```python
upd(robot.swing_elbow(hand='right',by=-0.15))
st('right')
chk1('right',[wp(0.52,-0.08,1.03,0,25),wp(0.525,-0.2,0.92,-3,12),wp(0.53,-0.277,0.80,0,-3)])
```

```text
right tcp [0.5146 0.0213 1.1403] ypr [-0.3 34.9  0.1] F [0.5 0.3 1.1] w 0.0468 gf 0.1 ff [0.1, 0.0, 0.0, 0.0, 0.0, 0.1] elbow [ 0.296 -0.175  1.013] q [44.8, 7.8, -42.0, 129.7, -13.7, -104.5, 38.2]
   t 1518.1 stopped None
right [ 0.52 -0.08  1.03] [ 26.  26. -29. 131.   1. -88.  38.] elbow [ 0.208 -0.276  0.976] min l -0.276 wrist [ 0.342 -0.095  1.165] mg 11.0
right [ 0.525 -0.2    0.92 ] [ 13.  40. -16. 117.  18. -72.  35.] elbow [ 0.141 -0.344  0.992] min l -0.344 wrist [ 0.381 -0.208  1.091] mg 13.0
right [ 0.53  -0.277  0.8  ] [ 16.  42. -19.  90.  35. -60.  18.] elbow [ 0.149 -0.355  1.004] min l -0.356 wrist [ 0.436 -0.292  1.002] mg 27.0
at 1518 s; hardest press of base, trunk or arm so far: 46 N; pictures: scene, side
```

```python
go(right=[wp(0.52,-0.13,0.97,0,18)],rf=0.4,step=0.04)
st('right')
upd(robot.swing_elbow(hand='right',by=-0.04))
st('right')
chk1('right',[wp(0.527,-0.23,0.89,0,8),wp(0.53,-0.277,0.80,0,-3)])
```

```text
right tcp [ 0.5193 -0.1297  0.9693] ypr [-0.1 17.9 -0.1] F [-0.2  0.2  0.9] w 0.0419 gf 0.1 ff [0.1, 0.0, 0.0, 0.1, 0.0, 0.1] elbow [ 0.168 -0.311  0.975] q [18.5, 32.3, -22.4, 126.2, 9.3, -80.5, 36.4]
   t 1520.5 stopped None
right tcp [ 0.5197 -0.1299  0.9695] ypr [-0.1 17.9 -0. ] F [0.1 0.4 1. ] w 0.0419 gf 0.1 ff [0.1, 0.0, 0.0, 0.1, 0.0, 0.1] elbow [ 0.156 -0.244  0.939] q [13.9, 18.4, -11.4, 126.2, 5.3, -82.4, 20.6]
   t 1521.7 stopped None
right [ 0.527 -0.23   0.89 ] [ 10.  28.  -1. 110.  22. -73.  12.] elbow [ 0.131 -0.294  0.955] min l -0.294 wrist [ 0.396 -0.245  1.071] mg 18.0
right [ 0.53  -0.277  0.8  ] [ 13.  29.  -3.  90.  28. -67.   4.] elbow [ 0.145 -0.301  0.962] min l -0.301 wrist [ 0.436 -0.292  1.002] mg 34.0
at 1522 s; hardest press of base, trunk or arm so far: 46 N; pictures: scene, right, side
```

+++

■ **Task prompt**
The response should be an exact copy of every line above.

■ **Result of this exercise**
```python
upd(robot.swing_elbow(hand='right',by=-0.15))
st('right')
chk1('right',[wp(0.52,-0.08,1.03,0,25),wp(0.525,-0.2,0.92,-3,12),wp(0.53,-0.277,0.80,0,-3)])
```

```text
right tcp [0.5146 0.0213 1.1403] ypr [-0.3 34.9  0.1] F [0.5 0.3 1.1] w 0.0468 gf 0.1 ff [0.1, 0.0, 0.0, 0.0, 0.0, 0.1] elbow [ 0.296 -0.175  1.013] q [44.8, 7.8, -42.0, 129.7, -13.7, -104.5, 38.2]
   t 1518.1 stopped None
right [ 0.52 -0.08  1.03] [ 26.  26. -29. 131.   1. -88.  38.] elbow [ 0.208 -0.276  0.976] min l -0.276 wrist [ 0.342 -0.095  1.165] mg 11.0
right [ 0.525 -0.2    0.92 ] [ 13.  40. -16. 117.  18. -72.  35.] elbow [ 0.141 -0.344  0.992] min l -0.344 wrist [ 0.381 -0.208  1.091] mg 13.0
right [ 0.53  -0.277  0.8  ] [ 16.  42. -19.  90.  35. -60.  18.] elbow [ 0.149 -0.355  1.004] min l -0.356 wrist [ 0.436 -0.292  1.002] mg 27.0
at 1518 s; hardest press of base, trunk or arm so far: 46 N; pictures: scene, side
```

```python
go(right=[wp(0.52,-0.13,0.97,0,18)],rf=0.4,step=0.04)
st('right')
upd(robot.swing_elbow(hand='right',by=-0.04))
st('right')
chk1('right',[wp(0.527,-0.23,0.89,0,8),wp(0.53,-0.277,0.80,0,-3)])
```

```text
right tcp [ 0.5193 -0.1297  0.9693] ypr [-0.1 17.9 -0.1] F [-0.2  0.2  0.9] w 0.0419 gf 0.1 ff [0.1, 0.0, 0.0, 0.1, 0.0, 0.1] elbow [ 0.168 -0.311  0.975] q [18.5, 32.3, -22.4, 126.2, 9.3, -80.5, 36.4]
   t 1520.5 stopped None
right tcp [ 0.5197 -0.1299  0.9695] ypr [-0.1 17.9 -0. ] F [0.1 0.4 1. ] w 0.0419 gf 0.1 ff [0.1, 0.0, 0.0, 0.1, 0.0, 0.1] elbow [ 0.156 -0.244  0.939] q [13.9, 18.4, -11.4, 126.2, 5.3, -82.4, 20.6]
   t 1521.7 stopped None
right [ 0.527 -0.23   0.89 ] [ 10.  28.  -1. 110.  22. -73.  12.] elbow [ 0.131 -0.294  0.955] min l -0.294 wrist [ 0.396 -0.245  1.071] mg 18.0
right [ 0.53  -0.277  0.8  ] [ 13.  29.  -3.  90.  28. -67.   4.] elbow [ 0.145 -0.301  0.962] min l -0.301 wrist [ 0.436 -0.292  1.002] mg 34.0
at 1522 s; hardest press of base, trunk or arm so far: 46 N; pictures: scene, right, side
```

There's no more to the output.